HISTORICAL BACKGROUND

The Battle of Alma
On 28 September 1854, the allied armies of Britain, led by Lord Raglan, and France, under General St. Arnaud, and accompanied by a contingent of Sardinian troops, finally made their way to the outskirts of Sevastopol and began the laborious preparations necessary for a major siege. The capture of this one Russian fortress and naval base had been, from the very beginning, the strategic focus of the entire Allied Crimean Campaign. On 17 October, the first Allied parallels were completed and an almost constant bombardment of the fortress began.

Sevastopol’s large Russian garrison was commanded by General Prince Menshikov with the assistance of his chief engineering officer, General Todleben. Because of the limited size of the besieging force, the entire naval base could not be completely encircled. So, much in keeping with the conduct of the rest of the campaign, the Russians continued to reinforce and resupply the naval base and its garrison using unblocked routes into the northern side of the fortress. This peculiar situation persisted through the entire duration of the siege.
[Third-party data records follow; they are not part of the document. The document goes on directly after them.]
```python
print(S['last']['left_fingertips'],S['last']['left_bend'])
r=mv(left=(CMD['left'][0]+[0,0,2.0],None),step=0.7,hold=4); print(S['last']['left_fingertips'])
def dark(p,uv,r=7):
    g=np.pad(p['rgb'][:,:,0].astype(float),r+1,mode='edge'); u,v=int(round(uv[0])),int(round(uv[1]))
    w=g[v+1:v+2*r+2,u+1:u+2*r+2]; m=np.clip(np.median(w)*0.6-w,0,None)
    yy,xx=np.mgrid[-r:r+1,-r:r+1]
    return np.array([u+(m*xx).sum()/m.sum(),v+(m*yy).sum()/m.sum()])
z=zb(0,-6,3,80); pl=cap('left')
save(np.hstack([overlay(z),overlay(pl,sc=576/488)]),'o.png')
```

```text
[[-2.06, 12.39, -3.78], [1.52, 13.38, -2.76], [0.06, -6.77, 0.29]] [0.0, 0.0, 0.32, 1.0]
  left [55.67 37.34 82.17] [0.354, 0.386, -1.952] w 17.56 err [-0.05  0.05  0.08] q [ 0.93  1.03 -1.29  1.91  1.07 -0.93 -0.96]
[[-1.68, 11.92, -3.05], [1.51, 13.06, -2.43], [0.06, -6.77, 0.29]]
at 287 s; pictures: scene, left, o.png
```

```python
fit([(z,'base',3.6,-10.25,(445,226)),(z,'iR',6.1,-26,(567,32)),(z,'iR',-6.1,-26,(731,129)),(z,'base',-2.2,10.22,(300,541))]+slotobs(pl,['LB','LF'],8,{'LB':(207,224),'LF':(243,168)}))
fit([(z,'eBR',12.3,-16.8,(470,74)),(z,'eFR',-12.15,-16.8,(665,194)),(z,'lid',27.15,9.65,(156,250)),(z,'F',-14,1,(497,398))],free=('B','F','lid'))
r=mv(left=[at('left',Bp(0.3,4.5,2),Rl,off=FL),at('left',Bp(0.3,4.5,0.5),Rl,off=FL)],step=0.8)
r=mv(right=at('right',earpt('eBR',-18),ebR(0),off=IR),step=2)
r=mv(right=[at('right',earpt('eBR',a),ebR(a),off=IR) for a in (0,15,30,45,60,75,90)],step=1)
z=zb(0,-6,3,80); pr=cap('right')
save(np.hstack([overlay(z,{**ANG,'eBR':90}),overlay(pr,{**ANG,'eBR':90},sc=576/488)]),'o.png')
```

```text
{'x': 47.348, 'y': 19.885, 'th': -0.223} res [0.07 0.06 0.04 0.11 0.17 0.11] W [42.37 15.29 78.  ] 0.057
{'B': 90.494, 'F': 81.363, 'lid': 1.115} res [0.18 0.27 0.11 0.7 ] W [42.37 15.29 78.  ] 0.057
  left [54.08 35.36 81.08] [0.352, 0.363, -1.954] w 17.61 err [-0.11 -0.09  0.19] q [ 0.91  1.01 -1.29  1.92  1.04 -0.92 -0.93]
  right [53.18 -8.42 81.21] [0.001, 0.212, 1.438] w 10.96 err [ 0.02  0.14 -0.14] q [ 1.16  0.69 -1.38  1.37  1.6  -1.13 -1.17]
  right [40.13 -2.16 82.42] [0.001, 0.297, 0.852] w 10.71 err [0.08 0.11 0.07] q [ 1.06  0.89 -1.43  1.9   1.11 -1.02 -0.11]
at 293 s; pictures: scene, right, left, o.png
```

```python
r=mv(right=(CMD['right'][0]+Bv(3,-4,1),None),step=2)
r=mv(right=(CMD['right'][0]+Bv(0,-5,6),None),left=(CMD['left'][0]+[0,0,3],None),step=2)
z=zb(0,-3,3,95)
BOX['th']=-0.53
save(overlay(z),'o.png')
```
Finally, on 8 September, 1855, the crucial Malakov defensive works on the southern side of the fortress fell, in spite of the gallant efforts of its defenders, to a violent French assault; and the Russian engineers, after inspecting what remained of the southern defenses, reluctantly declared that the fortress was no longer defensible. On the following day, Allied troops finally entered Sevastopol; they were unopposed. The higher than expected Allied losses incurred during the siege had, it turned out, resulted as much from disease as from enemy action. On the defenders’ side, casualties numbered over 54,000 killed, wounded, and missing; with as many as 3,000 Russian soldiers a day falling due to the constant Allied bombardment during the last stages of the siege.

DESCRIPTION



The four games that make up THE CRIMEAN WAR utilize a similar mix of game components, and are designed around a set of Standard Rules that are common to them all. Each individual simulation also has its own short set of Exclusive Rules specific to that game. This design format makes it almost effortless to move from one game to the next without a lot of time spent learning a new game system with each new title. Thus, each title while similar to the others in this set, still offers the players a different and unique gaming experience. The simulations in this series are designed to be above average in complexity; and playing times will typically vary from three to five hours depending on the game chosen.

THE INDIVIDUAL GAMES

ALMA (20 September 1854)
is a tactical simulation of the first battle of the Crimean War. After landing at Evpatoria, the allied force of British and French regulars began their march towards Sevastopol. At the Alma River, they met General Prince Menshikov’s Russian forces in prepared positions on the south bank. This was the one and only clash, during the entire war, between the main armies of the three major powers: Britain, France, and Russia. The Russians, although outnumbered, occupied very strong defensive ground; the Allies, while numerically superior, suffered from severe organizational and command problems. A Russian victory at the Alma would probably have ended the war — to the enormous benefit of virtually everyone involved — before it had really even begun. ALMA is twelve turns long and was designed by J. Matisse Enzer.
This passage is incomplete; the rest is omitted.